Ileana (Voichita) Nachescu is currently Teaching Instructor (full time) in the Women’s and Gender Studies Department at Rutgers University. A scholar of American Studies and transnational feminism, she is the recipient of an Excellence in Teaching award from the University at Buffalo and of grants from the Open Society Institute and Central European University. In 1998, she co-founded the first Women’s Studies Center at her alma mater, the University of the West, Timisoara, Romania.

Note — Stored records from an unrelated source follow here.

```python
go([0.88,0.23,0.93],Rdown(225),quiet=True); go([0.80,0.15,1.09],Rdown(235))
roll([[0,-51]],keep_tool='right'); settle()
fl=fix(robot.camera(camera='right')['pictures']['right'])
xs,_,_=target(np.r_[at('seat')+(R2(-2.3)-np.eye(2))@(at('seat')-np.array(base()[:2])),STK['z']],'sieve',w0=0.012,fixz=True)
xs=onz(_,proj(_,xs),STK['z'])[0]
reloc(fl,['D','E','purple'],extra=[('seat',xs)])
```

She is currently finishing the monograph titled A Dimension of Humanism: Intellectual Activism and the National Alliance of Black Feminists (1974-1983), which she started writing when she was a postdoctoral fellow at Rice University. This project centers the history of the women’s liberation movement during the long 1970s on the activist and theoretical work of Midwestern African American feminists. Her second book project uses critical whiteness studies and a transnational feminist analysis to explore the experiences of recent Eastern Europeans immigrants dispossessed by their countries’ entrance into the global circuits of neoliberal capitalism after the end of state socialism. She has chronicled the Romanian LGBTQ movement in both academic writing and journalism. Her recent work has appeared in the collections “Lifting as We Climb”: Black Women Intellectuals in Modern U.S. History, edited by Hettie V. Williams (2017), Narratives of Marginalized Identities in Higher Education, edited by Santosh Khadka et al. (2018) a,d Women’s Studies Quarterly (2013).
In her creative nonfiction, she attempts to map the fraught and shifting contours of home from an immigrant’s perspective. She has attended the Bread Loaf Writers’ Conference and is at work on a book-length project, Memoirs of a Socialist Childhood, in which she seeks to explore the articulations of gender, class, and race in a society of equals.